For children, this process is even more difficult because of their developmental level and their lack of experience interpreting the signals given by their bodies. In fact, studies on food regulation have shown that children have such a hard time “hearing” their bodies that often their eating response is more related to the portions on their plate than to their hunger level. As the adults in their lives, we need to help children hear, and listen to, their bodies.
A good place to start is the food guide pyramid for kids. The pyramid gives ranges of servings for ranges of ages. This puts us in the ballpark for the quantities that children should consume. These are ranges, so the minimum is the least a child should probably be eating at the youngest age in the range, while the maximum may be needed by older and/or more active children. But keep in mind basic good eating habits, as all foods (and quantities) are not equal.
Some basic good eating habits are:
1. Eat a wide variety of foods from all food groups.
2. Eat smaller portions of higher calorie and/or nutritionally empty foods.
3. Try new foods and don’t eat too much of any one food or food group.
4. Get plenty of exercise (yes, exercise is part of your “nutritional” requirement!).
5. And finally, stop eating when full.
This last good eating habit is often very difficult for children, so they need your help to learn how to read their bodies’ hunger scale. Once they know their hunger scale, they will recognize what “comfortably full” actually is. Knowing what this perfect level of “fullness” is will help them to put their eating in synch with their bodies’ actual needs.

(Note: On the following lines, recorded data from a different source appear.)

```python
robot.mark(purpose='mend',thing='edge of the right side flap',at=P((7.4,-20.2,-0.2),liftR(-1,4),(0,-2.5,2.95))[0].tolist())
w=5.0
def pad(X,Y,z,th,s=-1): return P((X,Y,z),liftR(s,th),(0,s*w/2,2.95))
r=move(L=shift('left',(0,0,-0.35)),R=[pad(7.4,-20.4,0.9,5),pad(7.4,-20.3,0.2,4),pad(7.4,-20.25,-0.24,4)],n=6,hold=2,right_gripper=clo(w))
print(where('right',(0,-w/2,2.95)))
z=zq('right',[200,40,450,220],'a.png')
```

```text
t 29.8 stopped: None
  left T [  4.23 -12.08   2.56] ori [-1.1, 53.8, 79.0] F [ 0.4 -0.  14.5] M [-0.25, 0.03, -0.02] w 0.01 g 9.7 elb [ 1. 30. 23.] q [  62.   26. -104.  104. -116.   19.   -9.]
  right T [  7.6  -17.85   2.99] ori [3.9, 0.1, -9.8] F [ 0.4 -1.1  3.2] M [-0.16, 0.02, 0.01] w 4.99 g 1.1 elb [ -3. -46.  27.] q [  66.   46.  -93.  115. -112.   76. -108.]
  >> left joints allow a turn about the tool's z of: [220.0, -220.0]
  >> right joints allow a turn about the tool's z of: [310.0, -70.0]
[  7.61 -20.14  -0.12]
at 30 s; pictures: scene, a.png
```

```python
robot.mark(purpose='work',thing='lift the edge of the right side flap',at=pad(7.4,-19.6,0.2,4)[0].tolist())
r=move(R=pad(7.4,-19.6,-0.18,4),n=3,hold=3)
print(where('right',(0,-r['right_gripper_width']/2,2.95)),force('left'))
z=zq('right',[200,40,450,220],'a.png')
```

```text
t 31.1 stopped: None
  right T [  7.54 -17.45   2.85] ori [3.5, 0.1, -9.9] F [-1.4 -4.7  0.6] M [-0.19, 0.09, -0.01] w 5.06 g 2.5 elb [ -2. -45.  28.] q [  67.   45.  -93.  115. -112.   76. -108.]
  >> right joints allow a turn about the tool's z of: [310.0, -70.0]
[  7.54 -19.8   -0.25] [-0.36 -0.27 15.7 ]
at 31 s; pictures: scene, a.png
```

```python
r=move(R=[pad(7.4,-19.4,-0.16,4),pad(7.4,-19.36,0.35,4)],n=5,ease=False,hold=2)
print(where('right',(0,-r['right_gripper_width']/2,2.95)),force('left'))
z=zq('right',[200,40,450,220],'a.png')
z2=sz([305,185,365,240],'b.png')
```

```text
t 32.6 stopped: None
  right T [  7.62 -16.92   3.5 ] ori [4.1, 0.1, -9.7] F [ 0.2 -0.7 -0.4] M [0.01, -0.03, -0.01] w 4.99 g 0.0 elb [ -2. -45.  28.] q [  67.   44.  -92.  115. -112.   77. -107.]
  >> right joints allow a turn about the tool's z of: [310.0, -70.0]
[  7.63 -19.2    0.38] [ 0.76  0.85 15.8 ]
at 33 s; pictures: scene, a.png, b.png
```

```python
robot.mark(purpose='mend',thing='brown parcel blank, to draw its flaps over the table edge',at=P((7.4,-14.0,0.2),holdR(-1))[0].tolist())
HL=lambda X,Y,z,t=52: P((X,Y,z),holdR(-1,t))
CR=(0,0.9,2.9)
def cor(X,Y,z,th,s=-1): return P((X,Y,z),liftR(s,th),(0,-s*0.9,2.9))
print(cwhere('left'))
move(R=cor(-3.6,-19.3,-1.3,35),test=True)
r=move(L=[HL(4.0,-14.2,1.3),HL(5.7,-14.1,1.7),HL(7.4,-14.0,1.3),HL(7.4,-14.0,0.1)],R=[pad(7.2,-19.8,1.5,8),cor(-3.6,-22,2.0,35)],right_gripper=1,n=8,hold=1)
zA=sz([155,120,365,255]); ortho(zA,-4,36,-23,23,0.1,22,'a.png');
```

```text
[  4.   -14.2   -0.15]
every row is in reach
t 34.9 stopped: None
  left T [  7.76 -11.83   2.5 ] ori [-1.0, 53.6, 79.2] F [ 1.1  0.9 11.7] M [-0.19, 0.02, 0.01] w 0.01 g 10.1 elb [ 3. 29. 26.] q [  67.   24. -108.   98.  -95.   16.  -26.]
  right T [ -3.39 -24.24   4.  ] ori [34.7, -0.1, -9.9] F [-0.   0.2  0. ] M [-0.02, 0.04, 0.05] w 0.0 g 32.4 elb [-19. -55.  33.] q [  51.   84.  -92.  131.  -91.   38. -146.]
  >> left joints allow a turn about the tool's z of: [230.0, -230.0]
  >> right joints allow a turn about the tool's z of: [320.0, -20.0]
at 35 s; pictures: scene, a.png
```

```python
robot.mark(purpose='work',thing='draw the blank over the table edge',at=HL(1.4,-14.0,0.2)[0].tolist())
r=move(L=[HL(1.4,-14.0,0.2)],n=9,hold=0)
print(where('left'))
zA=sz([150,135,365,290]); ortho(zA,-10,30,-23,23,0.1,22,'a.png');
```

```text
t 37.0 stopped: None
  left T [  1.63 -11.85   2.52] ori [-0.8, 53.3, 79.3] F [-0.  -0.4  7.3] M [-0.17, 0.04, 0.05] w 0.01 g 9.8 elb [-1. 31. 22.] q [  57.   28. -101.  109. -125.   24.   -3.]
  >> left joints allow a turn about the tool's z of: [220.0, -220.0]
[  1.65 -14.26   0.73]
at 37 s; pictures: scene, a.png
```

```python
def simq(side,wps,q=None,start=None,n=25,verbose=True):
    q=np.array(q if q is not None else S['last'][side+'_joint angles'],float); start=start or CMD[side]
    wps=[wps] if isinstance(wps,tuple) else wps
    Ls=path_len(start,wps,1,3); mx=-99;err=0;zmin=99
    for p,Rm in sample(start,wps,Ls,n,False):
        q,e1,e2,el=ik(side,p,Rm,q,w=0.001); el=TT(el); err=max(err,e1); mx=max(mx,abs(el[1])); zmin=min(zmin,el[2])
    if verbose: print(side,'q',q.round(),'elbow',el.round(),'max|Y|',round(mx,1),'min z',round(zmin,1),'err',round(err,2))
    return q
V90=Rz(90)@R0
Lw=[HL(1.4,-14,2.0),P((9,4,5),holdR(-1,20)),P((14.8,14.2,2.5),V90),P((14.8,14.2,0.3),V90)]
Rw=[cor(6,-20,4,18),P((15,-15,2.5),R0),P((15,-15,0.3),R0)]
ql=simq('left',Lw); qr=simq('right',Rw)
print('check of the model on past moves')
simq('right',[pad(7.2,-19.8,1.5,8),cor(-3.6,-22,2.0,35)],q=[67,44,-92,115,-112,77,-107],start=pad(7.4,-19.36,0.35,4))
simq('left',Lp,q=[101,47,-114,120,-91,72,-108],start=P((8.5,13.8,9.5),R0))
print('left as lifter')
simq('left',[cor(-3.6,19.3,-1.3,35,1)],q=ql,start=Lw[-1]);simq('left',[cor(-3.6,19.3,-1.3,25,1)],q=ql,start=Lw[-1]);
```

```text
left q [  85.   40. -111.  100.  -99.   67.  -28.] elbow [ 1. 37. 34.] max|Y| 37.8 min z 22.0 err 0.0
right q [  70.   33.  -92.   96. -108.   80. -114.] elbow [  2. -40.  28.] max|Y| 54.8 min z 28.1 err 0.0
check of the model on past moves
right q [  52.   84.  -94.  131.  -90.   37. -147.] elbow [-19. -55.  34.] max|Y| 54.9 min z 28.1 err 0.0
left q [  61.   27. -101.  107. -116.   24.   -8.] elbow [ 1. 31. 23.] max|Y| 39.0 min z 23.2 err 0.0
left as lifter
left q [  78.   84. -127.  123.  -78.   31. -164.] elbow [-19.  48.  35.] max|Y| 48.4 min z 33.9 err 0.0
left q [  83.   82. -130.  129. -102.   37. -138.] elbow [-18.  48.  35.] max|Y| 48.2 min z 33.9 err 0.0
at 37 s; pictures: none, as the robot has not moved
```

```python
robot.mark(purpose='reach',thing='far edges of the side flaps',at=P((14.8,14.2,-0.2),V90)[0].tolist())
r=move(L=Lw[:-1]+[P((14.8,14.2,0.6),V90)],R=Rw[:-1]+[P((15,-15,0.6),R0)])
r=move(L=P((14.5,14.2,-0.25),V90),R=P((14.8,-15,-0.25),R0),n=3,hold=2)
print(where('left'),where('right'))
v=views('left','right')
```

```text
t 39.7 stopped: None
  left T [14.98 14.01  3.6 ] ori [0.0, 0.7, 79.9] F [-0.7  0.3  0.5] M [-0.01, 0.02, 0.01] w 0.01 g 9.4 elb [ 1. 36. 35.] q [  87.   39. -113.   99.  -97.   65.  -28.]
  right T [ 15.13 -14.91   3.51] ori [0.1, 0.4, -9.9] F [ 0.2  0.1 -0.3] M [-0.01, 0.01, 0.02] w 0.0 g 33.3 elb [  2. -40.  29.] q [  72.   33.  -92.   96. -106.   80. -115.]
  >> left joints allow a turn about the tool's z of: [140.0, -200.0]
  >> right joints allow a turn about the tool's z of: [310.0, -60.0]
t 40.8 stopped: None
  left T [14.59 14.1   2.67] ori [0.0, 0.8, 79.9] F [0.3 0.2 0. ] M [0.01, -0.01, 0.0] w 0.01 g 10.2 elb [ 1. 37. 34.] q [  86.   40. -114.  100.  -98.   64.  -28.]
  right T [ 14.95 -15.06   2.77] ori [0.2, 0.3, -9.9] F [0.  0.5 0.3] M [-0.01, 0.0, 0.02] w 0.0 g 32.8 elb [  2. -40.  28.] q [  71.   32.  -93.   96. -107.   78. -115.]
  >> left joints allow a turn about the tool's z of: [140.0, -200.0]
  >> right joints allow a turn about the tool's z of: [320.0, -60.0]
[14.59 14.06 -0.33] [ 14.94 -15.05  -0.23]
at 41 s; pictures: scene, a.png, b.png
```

First, ask your children to imagine what it feels like to be totally starving. Try to help them with an example of when you knew they were truly extremely hungry (perhaps at dinner time, right after a particularly vigorous class). This would be a “1” on the scale. Next have them remember what it felt like to be extremely full, when they had eaten so much that they didn’t feel good (like after a holiday meal or other eating extravaganza . . . but don’t compare it to Halloween when they ate so much candy that they felt ill). This is a “5” on the scale. A “3” is right in the middle, when they are just right, not too full and not too hungry. A “2” is when their stomachs feel empty and a “4” is just plain feeling too full. Then use this scale to rate their hunger during the day, before, after, and during meals. This will help to teach them not only what the differences are between the different hunger levels, but also to listen to what their bodies are saying.
For a child, an adult, and especially an athlete, the key to appropriate nutrient intake is listening to your body tell you what it needs. So help your children open the lines of communication with their bodies, and lead by example.